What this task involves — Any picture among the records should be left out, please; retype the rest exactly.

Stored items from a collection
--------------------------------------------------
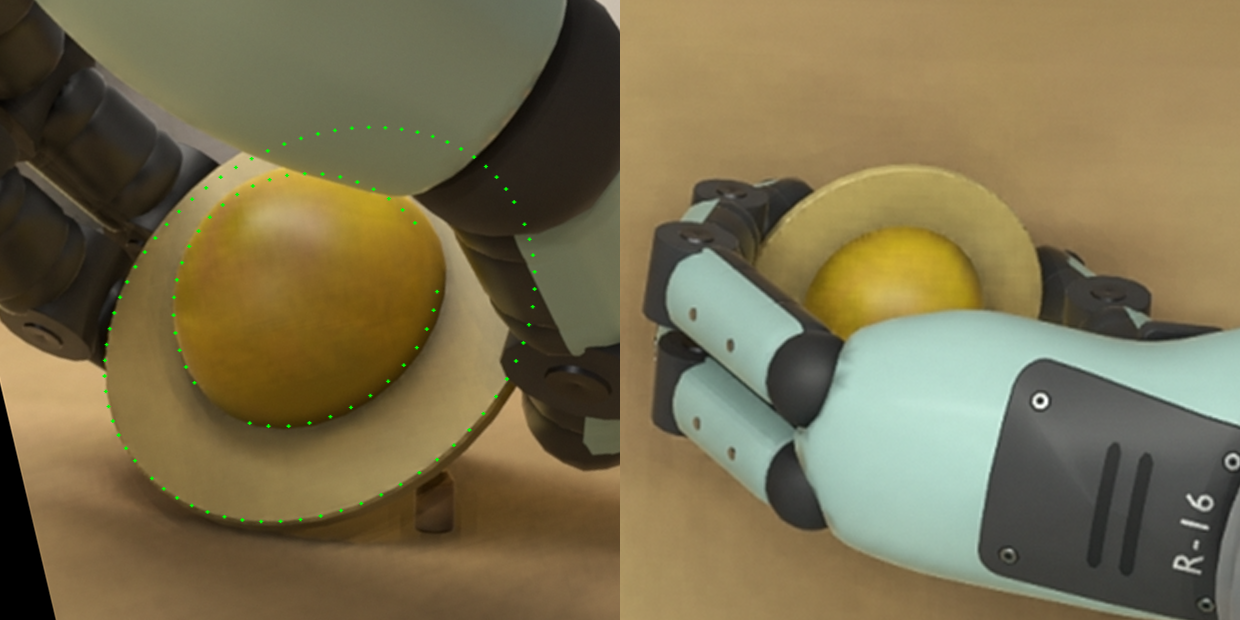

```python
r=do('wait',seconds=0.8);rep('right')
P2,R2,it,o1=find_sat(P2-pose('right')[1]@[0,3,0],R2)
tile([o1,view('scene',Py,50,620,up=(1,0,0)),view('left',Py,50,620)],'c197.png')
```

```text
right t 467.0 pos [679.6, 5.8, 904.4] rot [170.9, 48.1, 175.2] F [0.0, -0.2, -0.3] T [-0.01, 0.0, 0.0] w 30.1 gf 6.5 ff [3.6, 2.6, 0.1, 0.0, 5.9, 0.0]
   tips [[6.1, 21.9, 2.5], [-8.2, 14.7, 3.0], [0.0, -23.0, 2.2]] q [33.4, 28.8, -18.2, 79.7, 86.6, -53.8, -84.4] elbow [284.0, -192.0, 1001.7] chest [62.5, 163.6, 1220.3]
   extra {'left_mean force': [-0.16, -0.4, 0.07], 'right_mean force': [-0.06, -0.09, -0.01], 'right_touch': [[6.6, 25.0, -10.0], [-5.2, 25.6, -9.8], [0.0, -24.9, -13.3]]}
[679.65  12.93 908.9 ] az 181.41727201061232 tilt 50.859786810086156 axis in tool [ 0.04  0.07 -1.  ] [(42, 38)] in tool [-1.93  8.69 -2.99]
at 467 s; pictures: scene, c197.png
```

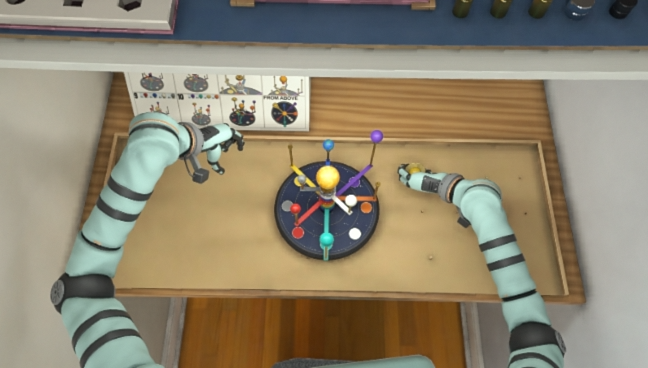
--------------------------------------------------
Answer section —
```python
r=do('wait',seconds=0.8);rep('right')
P2,R2,it,o1=find_sat(P2-pose('right')[1]@[0,3,0],R2)
tile([o1,view('scene',Py,50,620,up=(1,0,0)),view('left',Py,50,620)],'c197.png')
```

```text
right t 467.0 pos [679.6, 5.8, 904.4] rot [170.9, 48.1, 175.2] F [0.0, -0.2, -0.3] T [-0.01, 0.0, 0.0] w 30.1 gf 6.5 ff [3.6, 2.6, 0.1, 0.0, 5.9, 0.0]
   tips [[6.1, 21.9, 2.5], [-8.2, 14.7, 3.0], [0.0, -23.0, 2.2]] q [33.4, 28.8, -18.2, 79.7, 86.6, -53.8, -84.4] elbow [284.0, -192.0, 1001.7] chest [62.5, 163.6, 1220.3]
   extra {'left_mean force': [-0.16, -0.4, 0.07], 'right_mean force': [-0.06, -0.09, -0.01], 'right_touch': [[6.6, 25.0, -10.0], [-5.2, 25.6, -9.8], [0.0, -24.9, -13.3]]}
[679.65  12.93 908.9 ] az 181.41727201061232 tilt 50.859786810086156 axis in tool [ 0.04  0.07 -1.  ] [(42, 38)] in tool [-1.93  8.69 -2.99]
at 467 s; pictures: scene, c197.png
```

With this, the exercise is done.